Beijing Institute for Brain Disorders, Beijing 100069 , P.R. China.
ACS Chem Neurosci. 2019 Feb 20;10(2):910-921. doi: 10.1021/acschemneuro.8b00447. Epub 2019 Jan 18.
Alpha-synuclein (α-syn), a small soluble protein containing 140 amino acids, is associated with the recycling pool of synaptic vesicles in presynaptic terminals. The misfolding and aggregation of α-syn is closely related to a group of neurodegenerative diseases, including Parkinson's disease (PD), which is one of the most common progressive neurodegenerative diseases. Varieties of the post-translational modifications (PTMs) of α-syn, including phosphorylation, ubiquitination, and glycosylation, have been detected in soluble and aggregated α-syn in vivo. These PTMs can have either positive or negative effects on α-syn aggregation and toxicity, which may play critical roles in PD pathogenesis. Herein, we review the advances in synthetic and semisynthetic chemistry to generate homogeneous α-syn variants with site-specific modifications. Using these modified α-syn, we gain insight into the consequences of PTMs on α-syn aggregation and other biophysical properties, which can help elucidate the role of PTMs in the pathogenesis of PD and develop potential therapies to PD.

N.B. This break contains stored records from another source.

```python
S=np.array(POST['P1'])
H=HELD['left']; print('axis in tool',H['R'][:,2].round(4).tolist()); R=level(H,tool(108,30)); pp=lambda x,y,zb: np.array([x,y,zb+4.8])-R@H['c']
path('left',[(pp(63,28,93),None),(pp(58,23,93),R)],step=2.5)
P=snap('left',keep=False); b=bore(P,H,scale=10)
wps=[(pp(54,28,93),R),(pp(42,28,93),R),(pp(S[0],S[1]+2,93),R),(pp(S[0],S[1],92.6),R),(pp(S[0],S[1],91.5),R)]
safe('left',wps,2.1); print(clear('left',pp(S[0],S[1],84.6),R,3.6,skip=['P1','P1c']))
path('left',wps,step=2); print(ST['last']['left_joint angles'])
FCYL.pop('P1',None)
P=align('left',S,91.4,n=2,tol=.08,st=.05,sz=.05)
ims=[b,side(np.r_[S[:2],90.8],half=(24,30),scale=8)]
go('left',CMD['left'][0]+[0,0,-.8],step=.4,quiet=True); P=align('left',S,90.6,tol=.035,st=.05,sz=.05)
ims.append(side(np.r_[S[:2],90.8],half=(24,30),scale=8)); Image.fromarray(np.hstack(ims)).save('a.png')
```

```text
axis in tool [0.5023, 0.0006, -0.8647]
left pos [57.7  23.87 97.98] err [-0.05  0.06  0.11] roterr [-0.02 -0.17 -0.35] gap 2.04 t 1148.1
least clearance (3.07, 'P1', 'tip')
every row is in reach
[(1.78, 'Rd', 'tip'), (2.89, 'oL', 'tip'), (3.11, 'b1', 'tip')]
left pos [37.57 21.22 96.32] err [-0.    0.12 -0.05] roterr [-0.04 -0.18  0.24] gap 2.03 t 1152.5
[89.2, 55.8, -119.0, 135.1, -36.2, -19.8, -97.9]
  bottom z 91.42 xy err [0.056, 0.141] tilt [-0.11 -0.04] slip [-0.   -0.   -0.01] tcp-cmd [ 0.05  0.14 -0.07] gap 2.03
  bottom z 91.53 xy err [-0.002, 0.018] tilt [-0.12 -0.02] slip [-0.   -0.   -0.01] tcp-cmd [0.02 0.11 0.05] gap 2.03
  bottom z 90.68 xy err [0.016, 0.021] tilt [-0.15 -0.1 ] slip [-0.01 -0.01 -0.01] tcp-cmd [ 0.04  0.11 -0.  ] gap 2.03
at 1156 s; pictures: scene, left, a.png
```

α-突触核蛋白(α-syn),一种含有 140 个氨基酸的小可溶性蛋白,与突触前末梢中突触小泡的再循环池有关。α-syn 的错误折叠和聚集与包括帕金森病(PD)在内的一组神经退行性疾病密切相关,PD 是最常见的进行性神经退行性疾病之一。在体内可溶性和聚集的 α-syn 中已经检测到各种 α-syn 的翻译后修饰(PTMs),包括磷酸化、泛素化和糖基化。这些 PTMs 可能对 α-syn 的聚集和毒性有积极或消极的影响,这可能在 PD 的发病机制中起关键作用。本文综述了用于生成具有定点修饰的均一 α-syn 变体的合成和半合成化学的进展。使用这些修饰的 α-syn,我们深入了解 PTMs 对 α-syn 聚集和其他生物物理性质的影响,这有助于阐明 PTMs 在 PD 发病机制中的作用,并开发针对 PD 的潜在治疗方法。